Dear friends,
Today I leapt into the lake to wash the bookkeeping off.
The year’s been busy with films & construction, so many tasks got triaged, which is a polite way of describing procrastination. Most of the spreadsheets got bumped into autumn, after the start of school, after the Camden Film Festival, and now right smack into the middle of the backyard pear harvest. By harvest, I mean the misshapen pears falling from our misshapen pear tree onto the ground. We try to get them before the crows do, but the sight of a crow with a pear skewered onto its beak is high rural comedy, so we are not well-motivated gleaners. We’ve yet to see a partridge in the pear tree.
I’ve always done a lot of my own bookkeeping, partly out of embarrassment over my purchasing practices and partly because I love numbers. But this year, for whatever reason, the number of projects and LLCs aswirl is getting the better of me, so I think I shall soon hang up my bookkeeper’s costume and seek help. As it is, a colleague and a bookkeeper help with a few of the bigger projects, so surely help is not too far afield. Once, another colleague tried to get me to hire a bookkeeping firm in San Francisco, but for what we would have paid them, we could have bought a luxury canoe each month.
The intersection of filmmaking, spreadsheets and canoes is not a viable newsletter topic, so I’m hopeful that this week’s drivel, especially after another lull of these past weeks, will get my unsubscribe rate back up to respectable rates. But we filmmakers do spend a surprising amount of time in spreadsheets, not just tracking expenses but also building lists of potential locations, collaborators, characters, and all the rest.
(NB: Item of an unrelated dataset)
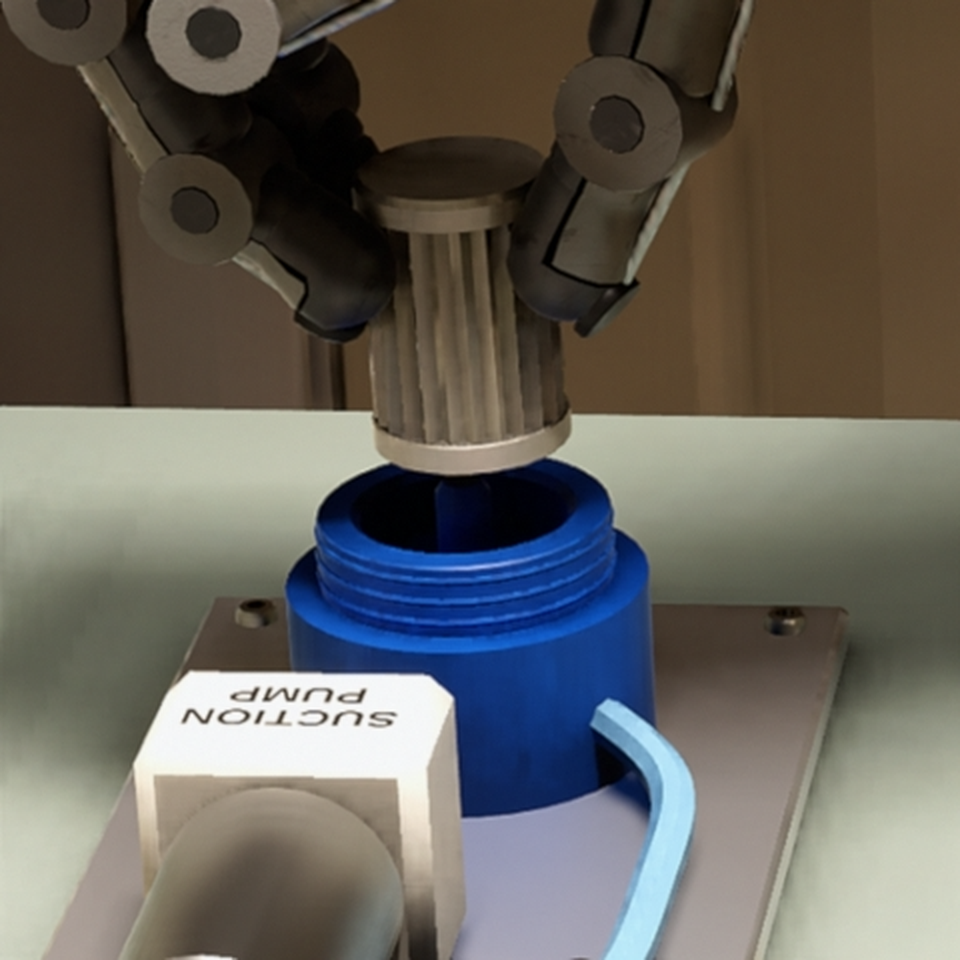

Deciding who we invite to participate in our films isn’t a tidy or quantitative process, but spreadsheets get involved, and there are enormous numbers of ideas, names, themes and organizations sprawled across the research hard drives of my past films.
I have wondered, at times, if we would ever bring these all together into some enormous database: the Wicked Delicate Universe. They’re unwieldy, so I don’t see how we would do it, and they’re also quickly outdated, as contacts move on, change jobs, retire. But I’m comforted by their existence, whether as a trace of the process that went in to creating the films we’ve made, or as a well of inspiration I can always dip back into. There are a few people who pop up now and again, who I’ve never had the chance to work with. One of them is Carlo Rovelli, who responded politely to my request to bring him to the Maine woods to talk about quantum physics. He made the mistake of not flat out denying the request, merely saying he was busy, so I’ll just write him every year until he wises up and tells me that according to quantum physics, the Maine woods don’t exist at all, so our visit is not possible.
I suppose my grasp of quantum physics, like my career in numbers, got stunted at some point. My love of numbers in elementary school manifested itself in odd ways that puzzled my teachers, and I won’t go into those here, because by the time my schooling was through, I’d gone over to poetry more than calculus. My dream of becoming an astronomer led me to become an observer of a different kind. More of a wanderer than a physicist, if I’m being generous with myself. (To be a planet, incidentally, is to be a wanderer; that’s what the word means. This information is free of charge!)
Lately, I’ve been thinking of studying calculus. Not because it would help with bookkeeping, nor because I think I’d really be able to find the time, but mostly because I’m curious what the brain can do. And then what a brain would do with it. Did I fade away from calculus my senior year of high school because suddenly the bridge between it and what I wanted to do with it - stargaze - seemed unimaginable? Intangible? I wonder about all the false starts we make as young people finding our way into the world. All the trails we do not take. 27 years later, what might I now make of calculus? What would I see that I now do not see? I don’t like the idea of not knowing. It feels like a way of sensing what those trails-not-taken would have been like.
Before I leapt into the lake, I stormed up a small mountain trail, having spent too long at the desk and fallen into a pleasant rage. The woods were quiet, and I could hear acorns falling now and again as I wound my way up among the roots and rocks. It took about five minutes to shed the madness of the numbers, and after fifteen minutes I was a mile from the trailhead, sky high and looking out at the lake, the big lake near here, loving the long shadows of spruce trees across the water. The wind was picking up and it felt delightfully cool after the climb. I could have wondered what my high school calculus teacher would have made of all this, whether calculus could shape a brain in any appreciable way that one could sense from a mountainside perch in Maine, but from what I recall, he mostly wanted to repair his motorcycle, not teach calculus, and who could blame him. All those numbers, you need the wind now and again.
Very fun blog, Ian. And your photo is stunning.
The word "calculus" comes from the Latin for pebble, because Romans used pebbles on counting boards. (This information is also free of charge!) As for the intersection of caluclus and poetry, I found this poet — Britt Kaufmann who "set out to take calculus for the first time at age 47 so she could cross it off her bucket list. She did not expect it to lead to her first full-length collection of poetry:" A new release entitled: Midlife Calculus: Poems Paperback - September 6, 2024. I hope her work is not "derivative."